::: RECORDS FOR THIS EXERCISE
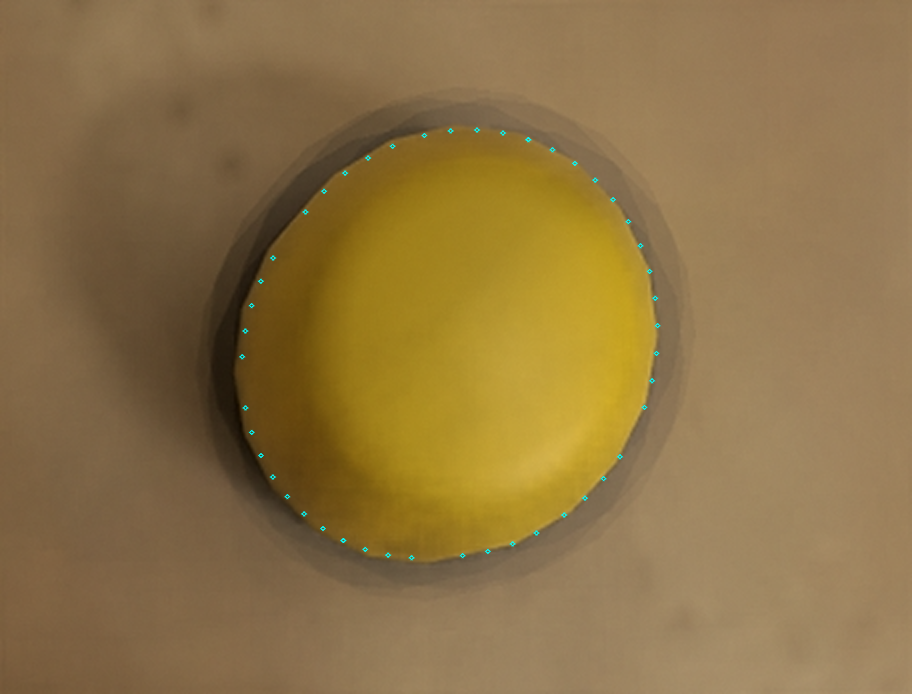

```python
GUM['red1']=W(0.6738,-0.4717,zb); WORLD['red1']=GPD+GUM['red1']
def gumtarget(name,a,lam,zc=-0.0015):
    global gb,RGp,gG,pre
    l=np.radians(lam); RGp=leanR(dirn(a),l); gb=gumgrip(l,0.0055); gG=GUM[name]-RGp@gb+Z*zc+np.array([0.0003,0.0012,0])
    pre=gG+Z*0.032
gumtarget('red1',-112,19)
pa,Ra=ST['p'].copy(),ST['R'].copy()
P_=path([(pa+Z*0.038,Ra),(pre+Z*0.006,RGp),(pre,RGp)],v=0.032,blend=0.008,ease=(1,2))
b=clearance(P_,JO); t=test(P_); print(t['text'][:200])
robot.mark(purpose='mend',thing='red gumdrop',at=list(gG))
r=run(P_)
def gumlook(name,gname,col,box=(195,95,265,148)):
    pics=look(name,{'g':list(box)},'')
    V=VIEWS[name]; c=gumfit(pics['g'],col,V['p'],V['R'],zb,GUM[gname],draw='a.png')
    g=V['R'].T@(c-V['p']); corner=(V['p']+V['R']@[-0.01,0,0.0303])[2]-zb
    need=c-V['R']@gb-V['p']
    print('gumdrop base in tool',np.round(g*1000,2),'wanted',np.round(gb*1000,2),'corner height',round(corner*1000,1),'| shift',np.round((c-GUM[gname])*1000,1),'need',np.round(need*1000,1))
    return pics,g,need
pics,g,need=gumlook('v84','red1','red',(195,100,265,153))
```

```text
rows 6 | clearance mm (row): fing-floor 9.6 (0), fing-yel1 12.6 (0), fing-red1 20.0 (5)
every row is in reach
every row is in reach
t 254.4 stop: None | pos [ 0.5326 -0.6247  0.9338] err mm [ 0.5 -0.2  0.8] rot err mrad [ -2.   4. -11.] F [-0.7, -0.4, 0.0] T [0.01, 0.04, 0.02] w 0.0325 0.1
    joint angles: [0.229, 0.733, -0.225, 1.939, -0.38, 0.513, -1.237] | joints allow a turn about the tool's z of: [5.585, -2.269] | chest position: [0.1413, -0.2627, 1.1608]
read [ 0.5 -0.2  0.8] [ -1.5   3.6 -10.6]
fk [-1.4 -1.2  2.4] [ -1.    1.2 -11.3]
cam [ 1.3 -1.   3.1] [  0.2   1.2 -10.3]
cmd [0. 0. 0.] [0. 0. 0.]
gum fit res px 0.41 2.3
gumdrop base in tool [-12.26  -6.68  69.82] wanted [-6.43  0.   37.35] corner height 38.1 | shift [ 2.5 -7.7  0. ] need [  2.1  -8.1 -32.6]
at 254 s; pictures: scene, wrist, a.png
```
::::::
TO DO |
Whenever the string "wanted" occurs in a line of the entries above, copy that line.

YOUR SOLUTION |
    print('gumdrop base in tool',np.round(g*1000,2),'wanted',np.round(gb*1000,2),'corner height',round(corner*1000,1),'| shift',np.round((c-GUM[gname])*1000,1),'need',np.round(need*1000,1))
gumdrop base in tool [-12.26  -6.68  69.82] wanted [-6.43  0.   37.35] corner height 38.1 | shift [ 2.5 -7.7  0. ] need [  2.1  -8.1 -32.6]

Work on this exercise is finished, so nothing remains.